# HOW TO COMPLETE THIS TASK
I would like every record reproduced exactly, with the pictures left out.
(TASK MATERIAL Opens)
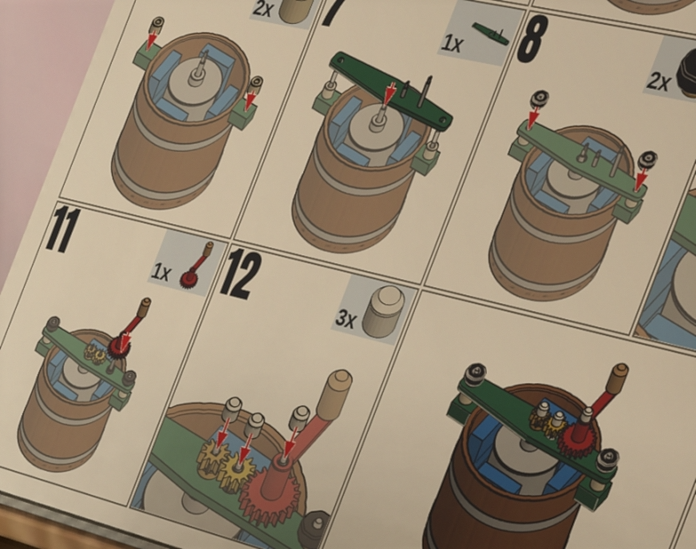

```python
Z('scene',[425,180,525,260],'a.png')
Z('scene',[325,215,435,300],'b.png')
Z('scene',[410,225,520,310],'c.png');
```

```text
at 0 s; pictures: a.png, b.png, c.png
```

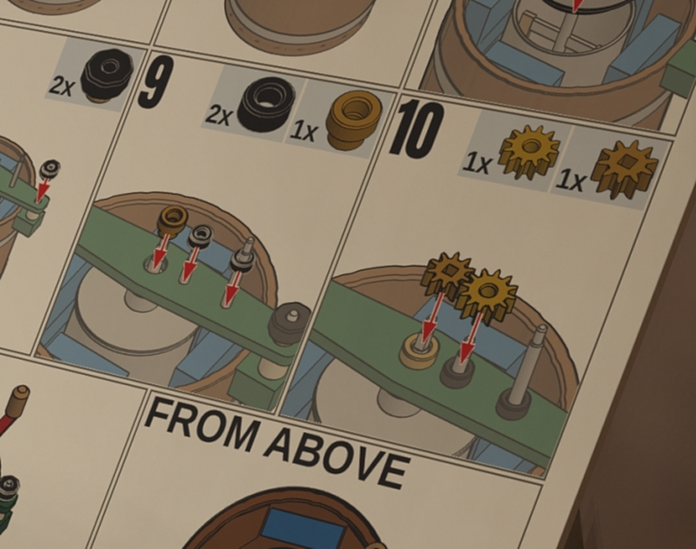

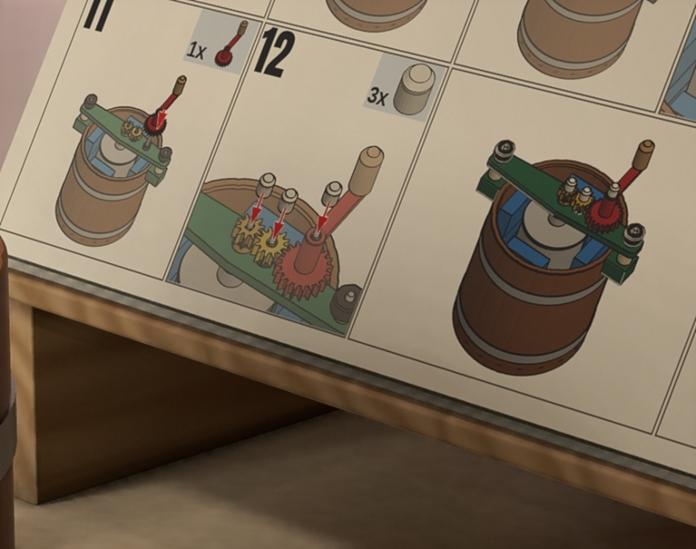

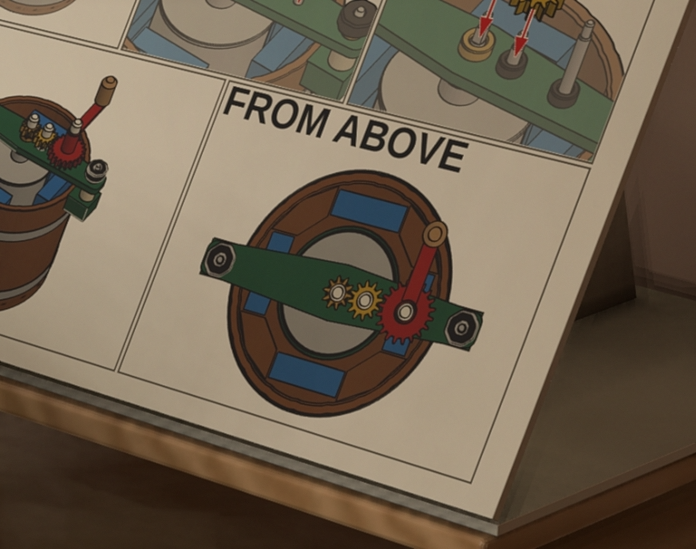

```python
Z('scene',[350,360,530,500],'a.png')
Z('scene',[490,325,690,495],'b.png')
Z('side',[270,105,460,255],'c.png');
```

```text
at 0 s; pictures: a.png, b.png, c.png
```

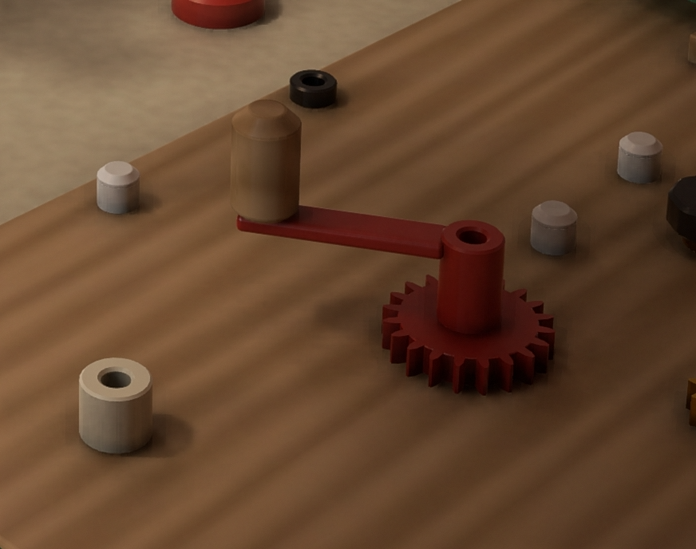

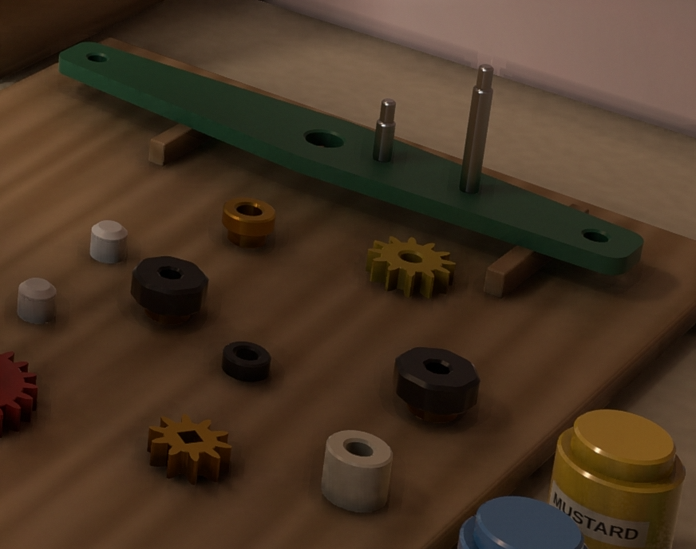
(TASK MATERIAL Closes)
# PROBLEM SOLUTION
```python
Z('scene',[425,180,525,260],'a.png')
Z('scene',[325,215,435,300],'b.png')
Z('scene',[410,225,520,310],'c.png');
```

```text
at 0 s; pictures: a.png, b.png, c.png
```




```python
Z('scene',[350,360,530,500],'a.png')
Z('scene',[490,325,690,495],'b.png')
Z('side',[270,105,460,255],'c.png');
```

```text
at 0 s; pictures: a.png, b.png, c.png
```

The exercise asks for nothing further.